Рокот мотора нарастает, затем внезапно прекращается.
Калнынь подходит к окну. Перед входом в барак стоит закрытый грузовик.
Оба превратились в слух. Из коридора доносится топот подкованных железом сапог.
— Передай привет Гите, — тихо говорит врач и идет к дверям. — И человеку с жемчужинами, он наш…
…Кристап сидит в комнате, перед кабинетом коменданта. Делает вид, что листает документы, но на самом деле пишет письмо на лоскуте шелковой бумаги.
Распахивается дверь. Не удостоив рассыльного взглядом, комнату пересекает немецкий офицер.
— Митагспаузе! — роняет он на ходу.
— Яволь, герр лагерфюрер (так точно, господин начальник), — браво отзывается Кристап. — Ейне штунде (один час).
Тишина. Только где-то за стеной стучит пишущая машинка.
Кристап снимает деревянные башмаки и, держа их в руках, осторожно пробирается к лестнице. Неслышно взбирается на второй этаж. Перед ним длинный коридор с целым рядом дверей и окон в дальнем конце, за которым полощутся на ветру оба лагерных флага: красный со свастикой и черный.
Кристап в носках крадется по коридору. У предпоследних от окна дверей останавливается. Прислушивается. Смотрит в замочную скважину. Нигде ни души.

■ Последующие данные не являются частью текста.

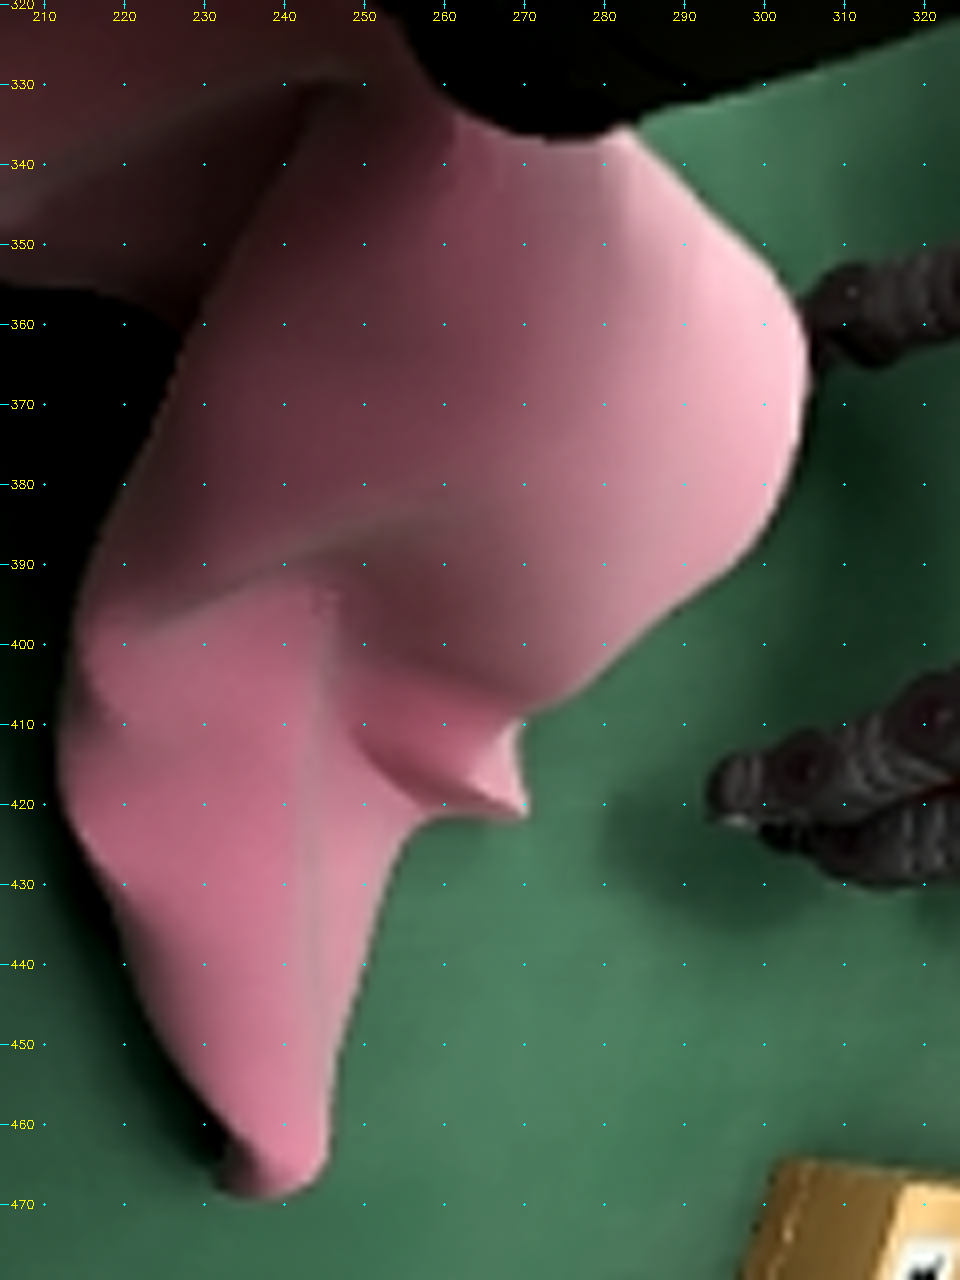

Кристап достает из кармана ключ, засовывает в замок, пробует повернуть, но ключ не поддается. Второй и третий вовсе не лезут в замочную скважину. Четвертый тоже не поворачивается, пятый как будто годится, но заедает при повороте. Кристап налегает на ручку, приподнимает дверь и еще раз примеривает ключ. Нетерпеливо дергает его вправо, влево. Дверь отворяется.
Кристап вваливается в склад, где хранится оружие, предназначенное для лагерной охраны. Перед ним лежат винтовки, автоматы, противогазы, громоздятся ящики с боеприпасами и ручными гранатами. Есть тут и пистолеты системы «вальтер» в кожаных кобурах. Кристап быстро хватает один, впихивает в карман, а пустую кобуру прячет в темном углу за ящиками. В следующий миг он уже оказывается в коридоре и пытается запереть дверь. Но ключ снова застревает, и теперь уже намертво.
Кристап пробует и так и сяк — поднимает дверь вверх, напирает на ручку. Бесполезно.
Его лоб покрывается холодным потом. Не придумав ничего более умного, он засовывает другой ключ в кружок застрявшего и жмет изо всех сил. Раздается еле слышный щелчок. А дверь по-прежнему не заперта. — Ордонант! — кричит кто-то на первом этаже. За первым окриком следует второй, еще более нетерпеливый. — Ордонант, ферфлухт нох ейнмал, во штект дер шейскерл! (Будь он проклят, где запропастился этот поганец!)